The conditions of particular work programmes may restrict the participation in Horizon 2020, or parts thereof, of legal entities established in third countries where conditions for the participation of legal entities from Member States, or of their affiliated entities established in a third country, in the third country's research and innovation programmes are considered to be prejudicial to the European Union's interests (Article 7.2 of the Horizon 2020 Rules for Participation).
Furthermore, some calls for proposals could require participation of legal entities established in third countries in order to be eligible.
Yes. In fact, wherever their location (EU and countries associated to Horizon 2020, or third countries), beneficiaries which become involved in a Horizon 2020 project will have to sign the grant agreement with the European Commission. Consequently, these beneficiaries will have the rights and obligations set forth in the grant agreement, in particular with regard to background and project results.
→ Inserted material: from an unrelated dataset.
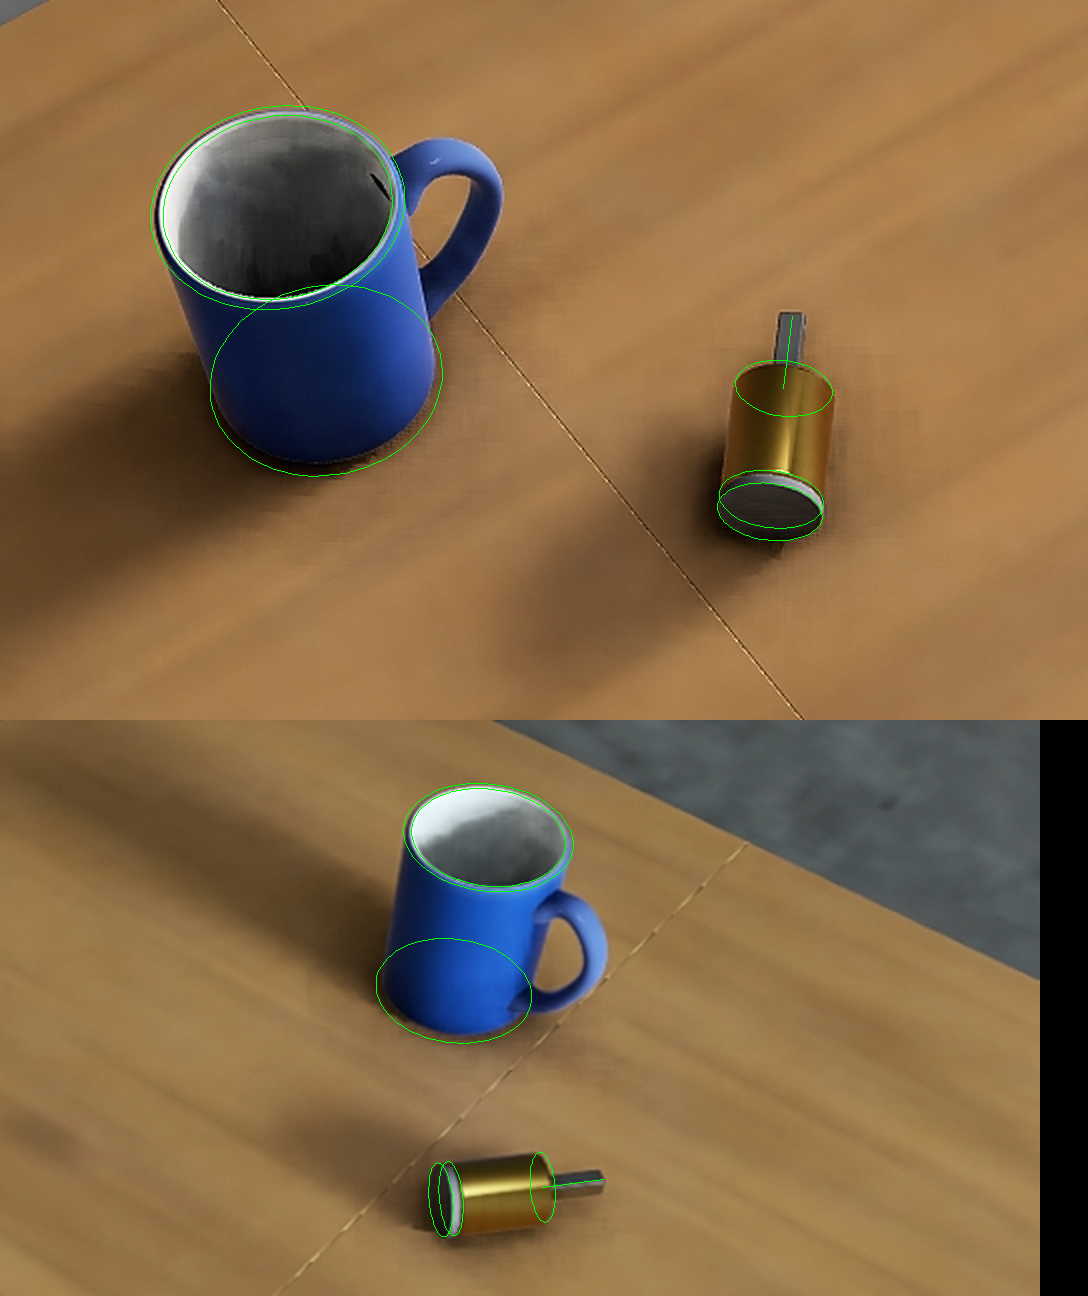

Furthermore, neither the Horizon 2020 Rules for Participation nor the model grant agreement make any distinction between project beneficiaries based on the country they are located in.
However, a distinction is sometimes made between beneficiaries which receive EU funding and beneficiaries which do not, regardless of their location. Indeed, a small number of obligations contained in the model grant agreement will not apply to beneficiaries which do not receive EU funding. For more information, please refer to the FAQ on this topic.
Several obligations of the model general grant agreement will not apply to beneficiaries which do not receive EU funding. Regarding intellectual property, this concerns in particular articles 26.4, 28.1, 28.2, 30.3 and 31.5, which will not apply to these beneficiaries.
These articles are specific ones which are mostly linked to the EU’s rights over the results – however, the general principles in terms of intellectual property will remain applicable to beneficiaries which do not receive EU funding.
Consequently, the following basic IP rules (as included in the model grant agreement) will apply without any distinction to all project partners, regardless of their benefiting from EU funding or not.
- Article 25, which foresees access rights to background for implementation and/or exploitation purposes;
- Article 26.1, according to which the results will be the property of the beneficiary which generates them;
- Article 26.2, which foresees a default regime applicable to situations of joint ownership;
- Article 29, which foresees the dissemination of results and open access to scientific publications and research data;
- Article 31, according to which beneficiaries have to grant access rights to their results to other beneficiaries when they need such access rights to implement the project and/or to exploit their own results.